Planning March 2019
Smart Cities or Surveillance Cities?
The terrain is shifting for this movement, as many of us wonder aloud whether the urban tech utopia is all it’s cracked up to be.
By Brian Barth
In March 2017, Waterfront Toronto, a public corporation charged with redeveloping 2,000 acres along the city's downtown waterfront, issued an RFP for a "funding and innovation partner" to plan and build a "smart" neighborhood on 12 of those acres, an area known as Quayside. In October that year, Canadian Prime Minister Justin Trudeau announced the winning respondent: Sidewalk Labs, the Google sister company focused on urban innovation, which pledged $50 million to devise a plan for a new community "built from the internet up." At the press conference it was revealed that the project may expand to an adjacent 800 acres of former industrial land, some of the most valuable real estate in North America, making this the world's most ambitious smart city project to date.
Sidewalk Labs' proposal sounded great: a district-scale renewable energy system; environmentally conscious wood buildings; driverless buses; underground tunnels roamed by robots, keeping package delivery and waste collection off the public way. Streets would be paved with modular hexagonal pavers, able to be reconfigured for different uses, and embedded with programmable LED lights. And a digital identity system would allow residents to access an array of public and private services.
Urban development-wise, their plan would seem to reflect all the best practices, and then some. But it's not Sidewalk Labs' plans for green-space, buildings, roads, and other conventional infrastructure that have become contentious. Privacy advocates, resident groups, and recently resigned members of the project team have pushed a narrative that Sidewalk Labs' proposed smart city really amounts to a surveillance city, intended to commercialize personal data collected in public space, in the same way that Google commercializes data from our internet searches (ads — custom-tailored according to each person's online activity — account for about 85 percent of Google's revenue).
The smart city industry rests on a foundation of mass-scale data collection — data that can help make cities more efficient, safer, and higher functioning, while also supporting emerging technologies such as autonomous vehicles. But that data is also potentially lucrative in the hands of Big Tech. Among seemingly innocuous technologies, like sensors that collect fine-grained data on local weather, pollution patterns, and traffic, the broad smart city vision encompasses sensors with the ability to collect data from the phone in your pocket or use artificial intelligence-enhanced microphones and cameras to gather intel as you move through public spaces — with no privacy agreement allowing you to opt out and decline service like you can in the virtual world.

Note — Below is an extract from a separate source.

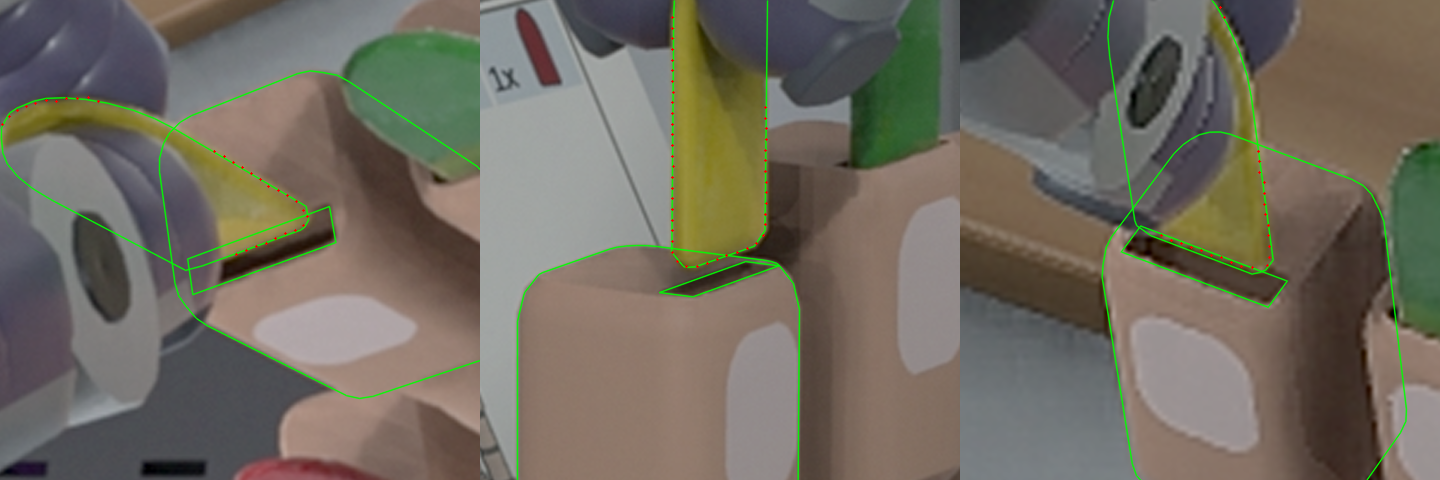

Further, critics point out that governments often lack the technical expertise, much less policy frameworks, to avoid unintended negative consequences.
Sidewalk Labs' Commitment to Privacy
In a recent session on digital governance, Sidewalk Toronto presented a model for data and privacy. "The purpose for urban data collection in Sidewalk Toronto is to improve the day-to-day operation of the neighbourhood and to ultimately create a place that's more sustainable, accessible, and responsive to local needs. In addition to the protections provided by Canadian privacy and other laws, Sidewalk Labs commits to four key components of Digital Governance."
1. Civic Data Trust
Create an independent entity that would establish rules and standards that apply to all entities operating in Quayside, including Sidewalk Labs.
2. Published Standards
Sidewalk Labs will base its technology on published standards, making it easy for others to build and connect new services, offer competitive alternatives, and drive innovation.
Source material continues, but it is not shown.